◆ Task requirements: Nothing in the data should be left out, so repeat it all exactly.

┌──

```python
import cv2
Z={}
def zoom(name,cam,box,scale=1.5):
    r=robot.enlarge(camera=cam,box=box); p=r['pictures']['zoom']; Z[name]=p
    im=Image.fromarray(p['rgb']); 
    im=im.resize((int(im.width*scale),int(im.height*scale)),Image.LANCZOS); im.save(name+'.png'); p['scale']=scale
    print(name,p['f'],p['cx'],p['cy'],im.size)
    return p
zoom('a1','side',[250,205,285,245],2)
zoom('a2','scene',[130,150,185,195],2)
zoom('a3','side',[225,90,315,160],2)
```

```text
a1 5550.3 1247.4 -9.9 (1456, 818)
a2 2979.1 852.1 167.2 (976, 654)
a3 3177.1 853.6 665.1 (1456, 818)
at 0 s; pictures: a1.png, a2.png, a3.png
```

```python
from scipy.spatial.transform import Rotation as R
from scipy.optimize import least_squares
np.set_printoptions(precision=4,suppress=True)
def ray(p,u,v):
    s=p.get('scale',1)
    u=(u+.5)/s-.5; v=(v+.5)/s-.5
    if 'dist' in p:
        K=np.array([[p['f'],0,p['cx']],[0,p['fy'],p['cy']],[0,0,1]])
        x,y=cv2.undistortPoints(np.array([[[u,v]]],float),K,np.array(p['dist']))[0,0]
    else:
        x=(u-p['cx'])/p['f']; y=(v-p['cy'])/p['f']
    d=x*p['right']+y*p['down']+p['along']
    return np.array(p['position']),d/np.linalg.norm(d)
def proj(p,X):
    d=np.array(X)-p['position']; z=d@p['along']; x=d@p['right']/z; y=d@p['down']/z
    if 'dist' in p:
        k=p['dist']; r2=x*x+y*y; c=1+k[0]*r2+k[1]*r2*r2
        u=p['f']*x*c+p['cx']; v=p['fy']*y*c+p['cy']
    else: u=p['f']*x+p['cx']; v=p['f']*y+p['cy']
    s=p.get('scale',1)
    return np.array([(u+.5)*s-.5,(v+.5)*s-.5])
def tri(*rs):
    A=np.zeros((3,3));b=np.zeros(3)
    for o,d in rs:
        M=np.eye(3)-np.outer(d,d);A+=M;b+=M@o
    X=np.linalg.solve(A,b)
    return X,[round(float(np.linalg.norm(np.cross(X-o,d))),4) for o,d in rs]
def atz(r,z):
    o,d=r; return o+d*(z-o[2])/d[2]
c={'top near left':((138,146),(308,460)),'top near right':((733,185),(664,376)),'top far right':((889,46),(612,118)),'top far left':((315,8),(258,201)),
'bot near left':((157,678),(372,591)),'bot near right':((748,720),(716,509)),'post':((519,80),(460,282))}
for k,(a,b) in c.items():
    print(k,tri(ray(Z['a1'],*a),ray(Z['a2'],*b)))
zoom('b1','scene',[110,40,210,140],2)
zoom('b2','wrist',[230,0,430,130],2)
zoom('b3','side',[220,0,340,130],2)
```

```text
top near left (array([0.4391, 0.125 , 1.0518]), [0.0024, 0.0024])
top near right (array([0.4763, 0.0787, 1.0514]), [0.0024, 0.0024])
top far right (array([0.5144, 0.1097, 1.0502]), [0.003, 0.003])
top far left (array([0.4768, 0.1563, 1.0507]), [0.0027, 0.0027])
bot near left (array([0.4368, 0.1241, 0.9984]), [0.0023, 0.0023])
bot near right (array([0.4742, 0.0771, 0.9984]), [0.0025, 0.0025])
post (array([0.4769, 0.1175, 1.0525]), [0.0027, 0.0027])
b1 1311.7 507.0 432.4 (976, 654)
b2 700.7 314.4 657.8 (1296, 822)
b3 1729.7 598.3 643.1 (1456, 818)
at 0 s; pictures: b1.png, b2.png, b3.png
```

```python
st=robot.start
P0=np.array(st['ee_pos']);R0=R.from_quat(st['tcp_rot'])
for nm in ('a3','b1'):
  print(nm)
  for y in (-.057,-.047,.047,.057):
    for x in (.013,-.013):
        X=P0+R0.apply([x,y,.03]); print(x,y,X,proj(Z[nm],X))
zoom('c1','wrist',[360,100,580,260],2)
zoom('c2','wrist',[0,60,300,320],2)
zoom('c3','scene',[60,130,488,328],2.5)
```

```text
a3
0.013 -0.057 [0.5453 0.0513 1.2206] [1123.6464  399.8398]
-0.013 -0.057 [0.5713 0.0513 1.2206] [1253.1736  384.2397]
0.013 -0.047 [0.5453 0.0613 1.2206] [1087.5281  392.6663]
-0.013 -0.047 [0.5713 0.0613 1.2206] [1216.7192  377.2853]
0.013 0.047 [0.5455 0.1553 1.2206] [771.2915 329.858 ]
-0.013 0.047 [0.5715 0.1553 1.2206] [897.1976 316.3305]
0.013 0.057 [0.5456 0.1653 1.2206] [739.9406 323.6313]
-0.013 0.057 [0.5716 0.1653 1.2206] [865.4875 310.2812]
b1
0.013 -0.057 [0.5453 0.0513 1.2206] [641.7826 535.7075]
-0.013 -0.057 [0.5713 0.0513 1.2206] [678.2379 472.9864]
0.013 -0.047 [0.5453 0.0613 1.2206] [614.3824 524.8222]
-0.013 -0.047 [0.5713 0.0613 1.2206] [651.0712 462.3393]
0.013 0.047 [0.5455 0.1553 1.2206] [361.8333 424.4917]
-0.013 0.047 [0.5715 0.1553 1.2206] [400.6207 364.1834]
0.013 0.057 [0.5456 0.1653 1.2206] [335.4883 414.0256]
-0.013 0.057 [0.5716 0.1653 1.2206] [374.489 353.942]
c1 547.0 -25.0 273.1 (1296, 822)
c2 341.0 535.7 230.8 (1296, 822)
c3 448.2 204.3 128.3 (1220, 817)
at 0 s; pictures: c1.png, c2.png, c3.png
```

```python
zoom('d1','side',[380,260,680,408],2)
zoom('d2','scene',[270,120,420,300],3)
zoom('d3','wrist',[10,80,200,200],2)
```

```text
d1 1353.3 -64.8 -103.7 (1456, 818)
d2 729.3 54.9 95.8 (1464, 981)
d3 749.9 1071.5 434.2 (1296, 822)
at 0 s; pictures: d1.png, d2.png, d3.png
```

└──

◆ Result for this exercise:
```python
import cv2
Z={}
def zoom(name,cam,box,scale=1.5):
    r=robot.enlarge(camera=cam,box=box); p=r['pictures']['zoom']; Z[name]=p
    im=Image.fromarray(p['rgb']); 
    im=im.resize((int(im.width*scale),int(im.height*scale)),Image.LANCZOS); im.save(name+'.png'); p['scale']=scale
    print(name,p['f'],p['cx'],p['cy'],im.size)
    return p
zoom('a1','side',[250,205,285,245],2)
zoom('a2','scene',[130,150,185,195],2)
zoom('a3','side',[225,90,315,160],2)
```

```text
a1 5550.3 1247.4 -9.9 (1456, 818)
a2 2979.1 852.1 167.2 (976, 654)
a3 3177.1 853.6 665.1 (1456, 818)
at 0 s; pictures: a1.png, a2.png, a3.png
```

```python
from scipy.spatial.transform import Rotation as R
from scipy.optimize import least_squares
np.set_printoptions(precision=4,suppress=True)
def ray(p,u,v):
    s=p.get('scale',1)
    u=(u+.5)/s-.5; v=(v+.5)/s-.5
    if 'dist' in p:
        K=np.array([[p['f'],0,p['cx']],[0,p['fy'],p['cy']],[0,0,1]])
        x,y=cv2.undistortPoints(np.array([[[u,v]]],float),K,np.array(p['dist']))[0,0]
    else:
        x=(u-p['cx'])/p['f']; y=(v-p['cy'])/p['f']
    d=x*p['right']+y*p['down']+p['along']
    return np.array(p['position']),d/np.linalg.norm(d)
def proj(p,X):
    d=np.array(X)-p['position']; z=d@p['along']; x=d@p['right']/z; y=d@p['down']/z
    if 'dist' in p:
        k=p['dist']; r2=x*x+y*y; c=1+k[0]*r2+k[1]*r2*r2
        u=p['f']*x*c+p['cx']; v=p['fy']*y*c+p['cy']
    else: u=p['f']*x+p['cx']; v=p['f']*y+p['cy']
    s=p.get('scale',1)
    return np.array([(u+.5)*s-.5,(v+.5)*s-.5])
def tri(*rs):
    A=np.zeros((3,3));b=np.zeros(3)
    for o,d in rs:
        M=np.eye(3)-np.outer(d,d);A+=M;b+=M@o
    X=np.linalg.solve(A,b)
    return X,[round(float(np.linalg.norm(np.cross(X-o,d))),4) for o,d in rs]
def atz(r,z):
    o,d=r; return o+d*(z-o[2])/d[2]
c={'top near left':((138,146),(308,460)),'top near right':((733,185),(664,376)),'top far right':((889,46),(612,118)),'top far left':((315,8),(258,201)),
'bot near left':((157,678),(372,591)),'bot near right':((748,720),(716,509)),'post':((519,80),(460,282))}
for k,(a,b) in c.items():
    print(k,tri(ray(Z['a1'],*a),ray(Z['a2'],*b)))
zoom('b1','scene',[110,40,210,140],2)
zoom('b2','wrist',[230,0,430,130],2)
zoom('b3','side',[220,0,340,130],2)
```

```text
top near left (array([0.4391, 0.125 , 1.0518]), [0.0024, 0.0024])
top near right (array([0.4763, 0.0787, 1.0514]), [0.0024, 0.0024])
top far right (array([0.5144, 0.1097, 1.0502]), [0.003, 0.003])
top far left (array([0.4768, 0.1563, 1.0507]), [0.0027, 0.0027])
bot near left (array([0.4368, 0.1241, 0.9984]), [0.0023, 0.0023])
bot near right (array([0.4742, 0.0771, 0.9984]), [0.0025, 0.0025])
post (array([0.4769, 0.1175, 1.0525]), [0.0027, 0.0027])
b1 1311.7 507.0 432.4 (976, 654)
b2 700.7 314.4 657.8 (1296, 822)
b3 1729.7 598.3 643.1 (1456, 818)
at 0 s; pictures: b1.png, b2.png, b3.png
```

```python
st=robot.start
P0=np.array(st['ee_pos']);R0=R.from_quat(st['tcp_rot'])
for nm in ('a3','b1'):
  print(nm)
  for y in (-.057,-.047,.047,.057):
    for x in (.013,-.013):
        X=P0+R0.apply([x,y,.03]); print(x,y,X,proj(Z[nm],X))
zoom('c1','wrist',[360,100,580,260],2)
zoom('c2','wrist',[0,60,300,320],2)
zoom('c3','scene',[60,130,488,328],2.5)
```

```text
a3
0.013 -0.057 [0.5453 0.0513 1.2206] [1123.6464  399.8398]
-0.013 -0.057 [0.5713 0.0513 1.2206] [1253.1736  384.2397]
0.013 -0.047 [0.5453 0.0613 1.2206] [1087.5281  392.6663]
-0.013 -0.047 [0.5713 0.0613 1.2206] [1216.7192  377.2853]
0.013 0.047 [0.5455 0.1553 1.2206] [771.2915 329.858 ]
-0.013 0.047 [0.5715 0.1553 1.2206] [897.1976 316.3305]
0.013 0.057 [0.5456 0.1653 1.2206] [739.9406 323.6313]
-0.013 0.057 [0.5716 0.1653 1.2206] [865.4875 310.2812]
b1
0.013 -0.057 [0.5453 0.0513 1.2206] [641.7826 535.7075]
-0.013 -0.057 [0.5713 0.0513 1.2206] [678.2379 472.9864]
0.013 -0.047 [0.5453 0.0613 1.2206] [614.3824 524.8222]
-0.013 -0.047 [0.5713 0.0613 1.2206] [651.0712 462.3393]
0.013 0.047 [0.5455 0.1553 1.2206] [361.8333 424.4917]
-0.013 0.047 [0.5715 0.1553 1.2206] [400.6207 364.1834]
0.013 0.057 [0.5456 0.1653 1.2206] [335.4883 414.0256]
-0.013 0.057 [0.5716 0.1653 1.2206] [374.489 353.942]
c1 547.0 -25.0 273.1 (1296, 822)
c2 341.0 535.7 230.8 (1296, 822)
c3 448.2 204.3 128.3 (1220, 817)
at 0 s; pictures: c1.png, c2.png, c3.png
```

```python
zoom('d1','side',[380,260,680,408],2)
zoom('d2','scene',[270,120,420,300],3)
zoom('d3','wrist',[10,80,200,200],2)
```

```text
d1 1353.3 -64.8 -103.7 (1456, 818)
d2 729.3 54.9 95.8 (1464, 981)
d3 749.9 1071.5 434.2 (1296, 822)
at 0 s; pictures: d1.png, d2.png, d3.png
```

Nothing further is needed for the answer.